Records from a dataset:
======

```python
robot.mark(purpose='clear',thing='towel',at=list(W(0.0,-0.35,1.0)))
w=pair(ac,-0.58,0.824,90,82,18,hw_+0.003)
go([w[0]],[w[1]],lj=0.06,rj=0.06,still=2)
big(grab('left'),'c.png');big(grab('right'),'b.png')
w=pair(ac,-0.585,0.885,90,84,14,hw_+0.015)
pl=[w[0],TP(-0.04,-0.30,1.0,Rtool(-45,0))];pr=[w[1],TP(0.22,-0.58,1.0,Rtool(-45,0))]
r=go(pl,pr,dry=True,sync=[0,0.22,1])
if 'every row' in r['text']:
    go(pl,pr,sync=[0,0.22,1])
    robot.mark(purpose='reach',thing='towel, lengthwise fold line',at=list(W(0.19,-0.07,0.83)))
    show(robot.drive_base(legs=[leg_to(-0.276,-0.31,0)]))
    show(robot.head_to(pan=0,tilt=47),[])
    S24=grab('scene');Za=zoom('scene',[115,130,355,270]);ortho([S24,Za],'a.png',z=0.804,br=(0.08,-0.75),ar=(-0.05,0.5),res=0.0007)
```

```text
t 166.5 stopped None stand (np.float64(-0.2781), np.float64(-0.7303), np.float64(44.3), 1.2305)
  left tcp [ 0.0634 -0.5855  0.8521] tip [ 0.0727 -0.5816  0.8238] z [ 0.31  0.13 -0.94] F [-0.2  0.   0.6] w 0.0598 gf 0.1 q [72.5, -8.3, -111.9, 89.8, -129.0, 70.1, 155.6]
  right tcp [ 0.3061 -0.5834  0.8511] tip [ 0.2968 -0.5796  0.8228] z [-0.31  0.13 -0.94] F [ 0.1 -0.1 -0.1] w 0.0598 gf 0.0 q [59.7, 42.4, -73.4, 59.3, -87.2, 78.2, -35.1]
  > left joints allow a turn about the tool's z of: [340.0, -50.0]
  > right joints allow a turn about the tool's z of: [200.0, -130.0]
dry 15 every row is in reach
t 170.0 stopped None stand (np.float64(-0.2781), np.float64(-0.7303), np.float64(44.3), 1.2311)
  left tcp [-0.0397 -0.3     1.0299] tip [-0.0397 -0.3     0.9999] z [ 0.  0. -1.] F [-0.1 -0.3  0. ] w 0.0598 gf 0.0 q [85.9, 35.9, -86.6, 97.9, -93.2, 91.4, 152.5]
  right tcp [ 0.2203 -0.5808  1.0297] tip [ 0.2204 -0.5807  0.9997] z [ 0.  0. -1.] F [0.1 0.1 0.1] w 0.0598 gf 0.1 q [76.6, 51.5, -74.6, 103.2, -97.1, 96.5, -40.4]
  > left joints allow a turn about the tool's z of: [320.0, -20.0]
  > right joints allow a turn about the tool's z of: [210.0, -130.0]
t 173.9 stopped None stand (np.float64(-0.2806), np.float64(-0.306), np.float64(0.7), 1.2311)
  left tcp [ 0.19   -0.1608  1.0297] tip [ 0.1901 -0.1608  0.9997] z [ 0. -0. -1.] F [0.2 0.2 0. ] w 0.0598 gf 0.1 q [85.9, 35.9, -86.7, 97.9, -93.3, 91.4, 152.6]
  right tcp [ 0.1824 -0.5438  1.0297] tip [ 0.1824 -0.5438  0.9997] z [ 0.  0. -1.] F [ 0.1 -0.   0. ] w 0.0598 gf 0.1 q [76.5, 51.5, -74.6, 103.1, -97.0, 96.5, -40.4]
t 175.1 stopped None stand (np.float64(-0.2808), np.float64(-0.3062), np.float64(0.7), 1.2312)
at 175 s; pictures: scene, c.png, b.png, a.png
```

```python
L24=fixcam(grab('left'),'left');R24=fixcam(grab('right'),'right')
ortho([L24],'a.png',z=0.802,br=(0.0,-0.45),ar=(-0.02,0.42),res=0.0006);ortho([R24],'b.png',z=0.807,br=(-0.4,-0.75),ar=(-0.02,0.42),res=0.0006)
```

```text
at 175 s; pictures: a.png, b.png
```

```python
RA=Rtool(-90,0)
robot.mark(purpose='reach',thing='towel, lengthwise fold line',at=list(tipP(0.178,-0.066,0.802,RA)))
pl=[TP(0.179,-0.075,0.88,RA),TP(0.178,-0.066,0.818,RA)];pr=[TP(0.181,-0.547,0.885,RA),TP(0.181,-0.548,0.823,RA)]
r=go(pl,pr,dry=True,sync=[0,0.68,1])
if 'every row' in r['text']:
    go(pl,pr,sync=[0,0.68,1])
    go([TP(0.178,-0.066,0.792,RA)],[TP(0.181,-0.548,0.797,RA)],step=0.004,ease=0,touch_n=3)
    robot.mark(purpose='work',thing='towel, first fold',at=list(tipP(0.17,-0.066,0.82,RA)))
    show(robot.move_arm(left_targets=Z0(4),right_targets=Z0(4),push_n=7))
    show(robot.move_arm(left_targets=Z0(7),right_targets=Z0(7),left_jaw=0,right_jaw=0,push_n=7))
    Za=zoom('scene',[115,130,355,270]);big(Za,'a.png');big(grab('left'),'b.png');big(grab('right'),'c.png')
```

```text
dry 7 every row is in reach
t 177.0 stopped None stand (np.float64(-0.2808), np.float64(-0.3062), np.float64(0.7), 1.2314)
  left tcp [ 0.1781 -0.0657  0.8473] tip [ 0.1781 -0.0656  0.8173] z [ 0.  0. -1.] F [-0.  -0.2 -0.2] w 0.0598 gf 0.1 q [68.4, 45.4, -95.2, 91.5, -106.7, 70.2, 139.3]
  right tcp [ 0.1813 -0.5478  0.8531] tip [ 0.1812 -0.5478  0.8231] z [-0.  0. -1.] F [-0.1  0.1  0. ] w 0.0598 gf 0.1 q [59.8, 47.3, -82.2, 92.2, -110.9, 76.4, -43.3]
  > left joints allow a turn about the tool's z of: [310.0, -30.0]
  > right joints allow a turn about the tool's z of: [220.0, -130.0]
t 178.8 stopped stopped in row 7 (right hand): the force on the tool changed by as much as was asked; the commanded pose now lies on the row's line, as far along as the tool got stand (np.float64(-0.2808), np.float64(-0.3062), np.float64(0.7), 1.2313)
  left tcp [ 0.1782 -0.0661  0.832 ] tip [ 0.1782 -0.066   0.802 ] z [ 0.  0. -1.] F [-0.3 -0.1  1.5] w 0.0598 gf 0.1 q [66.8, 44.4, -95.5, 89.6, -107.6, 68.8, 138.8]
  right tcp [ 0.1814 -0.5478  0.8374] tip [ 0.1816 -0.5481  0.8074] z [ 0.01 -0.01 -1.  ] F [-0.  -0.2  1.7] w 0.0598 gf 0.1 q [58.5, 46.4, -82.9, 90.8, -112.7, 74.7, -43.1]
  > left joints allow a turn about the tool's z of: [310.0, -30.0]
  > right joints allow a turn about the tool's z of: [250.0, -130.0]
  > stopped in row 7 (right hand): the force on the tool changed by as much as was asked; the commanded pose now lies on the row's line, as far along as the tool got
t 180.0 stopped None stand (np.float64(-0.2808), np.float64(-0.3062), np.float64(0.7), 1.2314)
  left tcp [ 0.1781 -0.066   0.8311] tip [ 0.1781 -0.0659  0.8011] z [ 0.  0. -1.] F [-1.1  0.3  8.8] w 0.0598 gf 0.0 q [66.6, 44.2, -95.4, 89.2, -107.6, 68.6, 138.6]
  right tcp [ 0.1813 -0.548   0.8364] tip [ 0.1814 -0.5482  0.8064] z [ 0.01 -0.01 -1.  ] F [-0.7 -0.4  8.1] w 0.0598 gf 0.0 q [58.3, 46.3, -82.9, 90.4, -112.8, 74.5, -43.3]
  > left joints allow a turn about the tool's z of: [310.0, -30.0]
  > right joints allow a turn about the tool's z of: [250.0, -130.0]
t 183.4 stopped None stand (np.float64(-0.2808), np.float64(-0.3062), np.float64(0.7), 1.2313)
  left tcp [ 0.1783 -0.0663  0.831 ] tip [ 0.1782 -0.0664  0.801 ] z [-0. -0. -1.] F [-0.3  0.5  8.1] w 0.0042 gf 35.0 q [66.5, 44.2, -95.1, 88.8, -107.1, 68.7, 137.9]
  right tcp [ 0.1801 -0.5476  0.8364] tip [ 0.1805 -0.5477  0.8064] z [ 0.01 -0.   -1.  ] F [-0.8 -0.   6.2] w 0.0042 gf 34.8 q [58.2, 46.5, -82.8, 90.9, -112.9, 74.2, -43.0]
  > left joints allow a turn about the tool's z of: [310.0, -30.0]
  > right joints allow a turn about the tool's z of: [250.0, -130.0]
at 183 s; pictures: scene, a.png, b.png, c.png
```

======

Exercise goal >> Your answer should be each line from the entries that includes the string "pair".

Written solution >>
w=pair(ac,-0.58,0.824,90,82,18,hw_+0.003)
w=pair(ac,-0.585,0.885,90,84,14,hw_+0.015)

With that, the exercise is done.